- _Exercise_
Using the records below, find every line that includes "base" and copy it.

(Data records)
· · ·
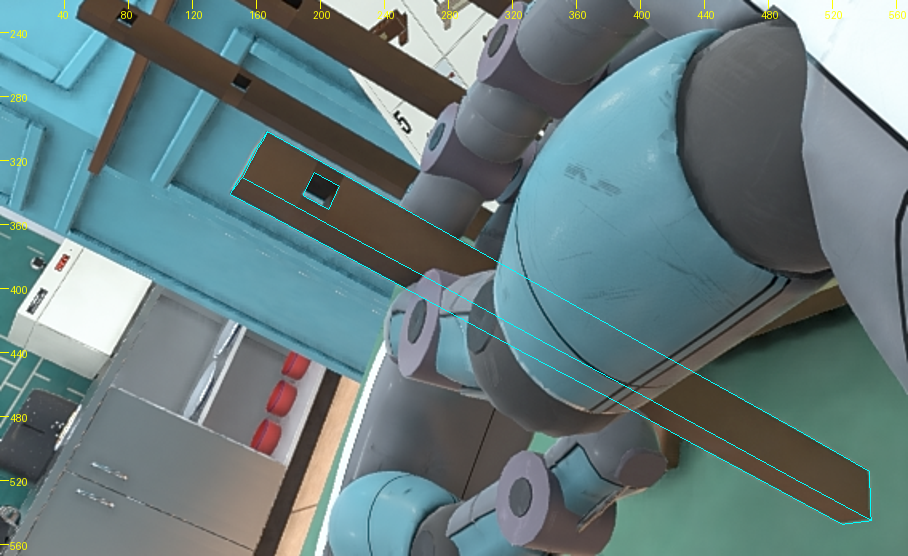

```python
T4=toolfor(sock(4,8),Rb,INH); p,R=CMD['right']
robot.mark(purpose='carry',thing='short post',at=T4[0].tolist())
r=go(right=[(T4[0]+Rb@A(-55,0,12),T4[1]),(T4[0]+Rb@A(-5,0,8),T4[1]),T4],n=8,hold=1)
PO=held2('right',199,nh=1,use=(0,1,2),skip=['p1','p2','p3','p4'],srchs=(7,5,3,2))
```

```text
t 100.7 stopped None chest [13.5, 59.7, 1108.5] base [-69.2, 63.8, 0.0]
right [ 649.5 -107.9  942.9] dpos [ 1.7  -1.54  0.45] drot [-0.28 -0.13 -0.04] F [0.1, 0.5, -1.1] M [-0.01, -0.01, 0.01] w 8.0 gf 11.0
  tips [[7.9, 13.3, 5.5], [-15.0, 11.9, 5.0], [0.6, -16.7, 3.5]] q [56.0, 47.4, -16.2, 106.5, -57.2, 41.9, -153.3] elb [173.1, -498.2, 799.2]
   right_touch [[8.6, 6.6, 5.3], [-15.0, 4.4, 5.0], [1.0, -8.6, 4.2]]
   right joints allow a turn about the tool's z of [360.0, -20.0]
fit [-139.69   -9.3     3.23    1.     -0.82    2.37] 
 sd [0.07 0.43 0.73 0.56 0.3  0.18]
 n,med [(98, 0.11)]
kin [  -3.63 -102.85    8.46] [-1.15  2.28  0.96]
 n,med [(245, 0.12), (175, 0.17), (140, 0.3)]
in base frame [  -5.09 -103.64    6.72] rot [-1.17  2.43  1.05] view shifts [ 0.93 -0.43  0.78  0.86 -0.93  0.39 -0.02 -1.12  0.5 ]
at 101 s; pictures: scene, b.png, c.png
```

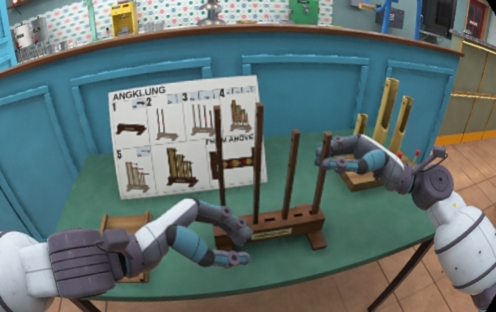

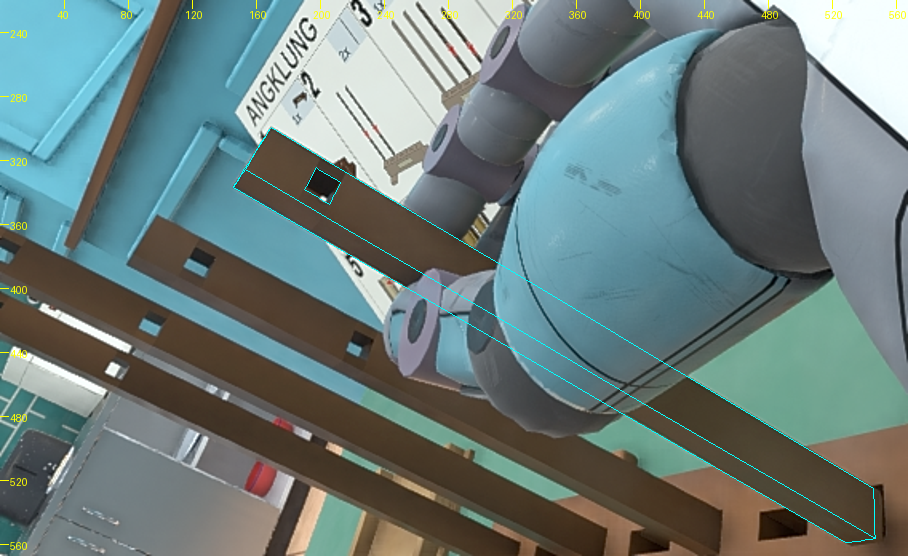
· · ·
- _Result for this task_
t 100.7 stopped None chest [13.5, 59.7, 1108.5] base [-69.2, 63.8, 0.0]
in base frame [  -5.09 -103.64    6.72] rot [-1.17  2.43  1.05] view shifts [ 0.93 -0.43  0.78  0.86 -0.93  0.39 -0.02 -1.12  0.5 ]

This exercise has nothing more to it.